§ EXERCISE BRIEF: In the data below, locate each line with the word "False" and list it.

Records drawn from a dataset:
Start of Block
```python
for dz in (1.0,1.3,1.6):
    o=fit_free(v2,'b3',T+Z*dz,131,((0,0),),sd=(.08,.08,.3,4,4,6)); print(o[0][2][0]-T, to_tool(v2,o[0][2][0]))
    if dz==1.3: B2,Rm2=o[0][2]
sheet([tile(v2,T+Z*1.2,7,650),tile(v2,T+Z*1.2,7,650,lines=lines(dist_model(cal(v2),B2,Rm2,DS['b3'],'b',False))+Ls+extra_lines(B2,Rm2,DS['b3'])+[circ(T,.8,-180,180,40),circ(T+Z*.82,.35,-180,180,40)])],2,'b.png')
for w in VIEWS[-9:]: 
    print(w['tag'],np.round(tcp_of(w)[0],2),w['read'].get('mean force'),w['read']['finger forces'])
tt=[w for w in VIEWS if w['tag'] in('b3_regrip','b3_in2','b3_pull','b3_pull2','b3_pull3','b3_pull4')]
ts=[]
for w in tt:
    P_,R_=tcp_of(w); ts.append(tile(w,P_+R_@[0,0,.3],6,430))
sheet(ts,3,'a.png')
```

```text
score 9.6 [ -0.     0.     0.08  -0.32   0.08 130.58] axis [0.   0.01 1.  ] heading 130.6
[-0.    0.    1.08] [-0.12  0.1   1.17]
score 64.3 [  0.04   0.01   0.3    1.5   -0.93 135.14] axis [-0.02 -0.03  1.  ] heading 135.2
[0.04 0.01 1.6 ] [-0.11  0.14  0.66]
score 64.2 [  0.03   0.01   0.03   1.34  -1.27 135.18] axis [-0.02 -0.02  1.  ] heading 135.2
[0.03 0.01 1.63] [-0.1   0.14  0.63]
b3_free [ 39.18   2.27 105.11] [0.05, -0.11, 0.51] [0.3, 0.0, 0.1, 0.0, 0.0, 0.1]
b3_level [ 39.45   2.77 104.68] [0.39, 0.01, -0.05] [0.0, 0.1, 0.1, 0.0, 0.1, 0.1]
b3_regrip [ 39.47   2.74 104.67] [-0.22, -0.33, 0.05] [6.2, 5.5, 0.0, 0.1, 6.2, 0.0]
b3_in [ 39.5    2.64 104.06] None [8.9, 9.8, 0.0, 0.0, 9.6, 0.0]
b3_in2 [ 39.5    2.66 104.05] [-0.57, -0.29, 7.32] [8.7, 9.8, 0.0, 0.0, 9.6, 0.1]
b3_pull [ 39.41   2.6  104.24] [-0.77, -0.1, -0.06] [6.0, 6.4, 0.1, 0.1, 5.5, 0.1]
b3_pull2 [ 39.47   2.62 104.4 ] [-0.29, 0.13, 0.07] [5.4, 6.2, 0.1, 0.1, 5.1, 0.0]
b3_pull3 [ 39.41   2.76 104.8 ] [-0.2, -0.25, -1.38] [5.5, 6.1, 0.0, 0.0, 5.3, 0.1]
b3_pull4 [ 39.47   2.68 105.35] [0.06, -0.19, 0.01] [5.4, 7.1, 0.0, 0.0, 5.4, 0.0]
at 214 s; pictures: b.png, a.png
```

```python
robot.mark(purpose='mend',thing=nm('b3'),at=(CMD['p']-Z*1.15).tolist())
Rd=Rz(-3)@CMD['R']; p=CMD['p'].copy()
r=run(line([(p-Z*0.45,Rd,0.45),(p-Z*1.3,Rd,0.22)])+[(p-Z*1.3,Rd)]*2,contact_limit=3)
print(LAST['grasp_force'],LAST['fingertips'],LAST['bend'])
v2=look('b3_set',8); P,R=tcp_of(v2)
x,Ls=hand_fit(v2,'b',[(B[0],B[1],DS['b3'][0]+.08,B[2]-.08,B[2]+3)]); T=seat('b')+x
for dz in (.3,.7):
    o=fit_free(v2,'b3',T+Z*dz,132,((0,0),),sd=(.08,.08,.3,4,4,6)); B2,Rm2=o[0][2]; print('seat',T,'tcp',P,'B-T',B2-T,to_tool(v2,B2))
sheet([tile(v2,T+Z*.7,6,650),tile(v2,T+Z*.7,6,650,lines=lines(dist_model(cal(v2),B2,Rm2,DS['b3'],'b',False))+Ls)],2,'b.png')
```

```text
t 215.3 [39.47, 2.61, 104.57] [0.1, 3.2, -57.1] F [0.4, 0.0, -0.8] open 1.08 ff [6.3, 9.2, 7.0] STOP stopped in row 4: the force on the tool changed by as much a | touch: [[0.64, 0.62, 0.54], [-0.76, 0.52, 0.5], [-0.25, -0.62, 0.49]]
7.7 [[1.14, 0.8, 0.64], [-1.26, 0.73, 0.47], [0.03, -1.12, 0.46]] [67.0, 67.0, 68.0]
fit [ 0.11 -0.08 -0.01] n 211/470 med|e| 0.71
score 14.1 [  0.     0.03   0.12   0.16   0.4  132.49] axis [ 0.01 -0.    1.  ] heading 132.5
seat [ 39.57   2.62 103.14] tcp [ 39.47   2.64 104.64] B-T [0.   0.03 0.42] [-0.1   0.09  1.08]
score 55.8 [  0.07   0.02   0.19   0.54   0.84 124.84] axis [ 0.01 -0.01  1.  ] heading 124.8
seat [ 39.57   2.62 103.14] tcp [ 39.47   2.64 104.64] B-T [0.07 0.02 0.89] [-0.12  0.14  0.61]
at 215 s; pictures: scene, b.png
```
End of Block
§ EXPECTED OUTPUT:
sheet([tile(v2,T+Z*1.2,7,650),tile(v2,T+Z*1.2,7,650,lines=lines(dist_model(cal(v2),B2,Rm2,DS['b3'],'b',False))+Ls+extra_lines(B2,Rm2,DS['b3'])+[circ(T,.8,-180,180,40),circ(T+Z*.82,.35,-180,180,40)])],2,'b.png')
sheet([tile(v2,T+Z*.7,6,650),tile(v2,T+Z*.7,6,650,lines=lines(dist_model(cal(v2),B2,Rm2,DS['b3'],'b',False))+Ls)],2,'b.png')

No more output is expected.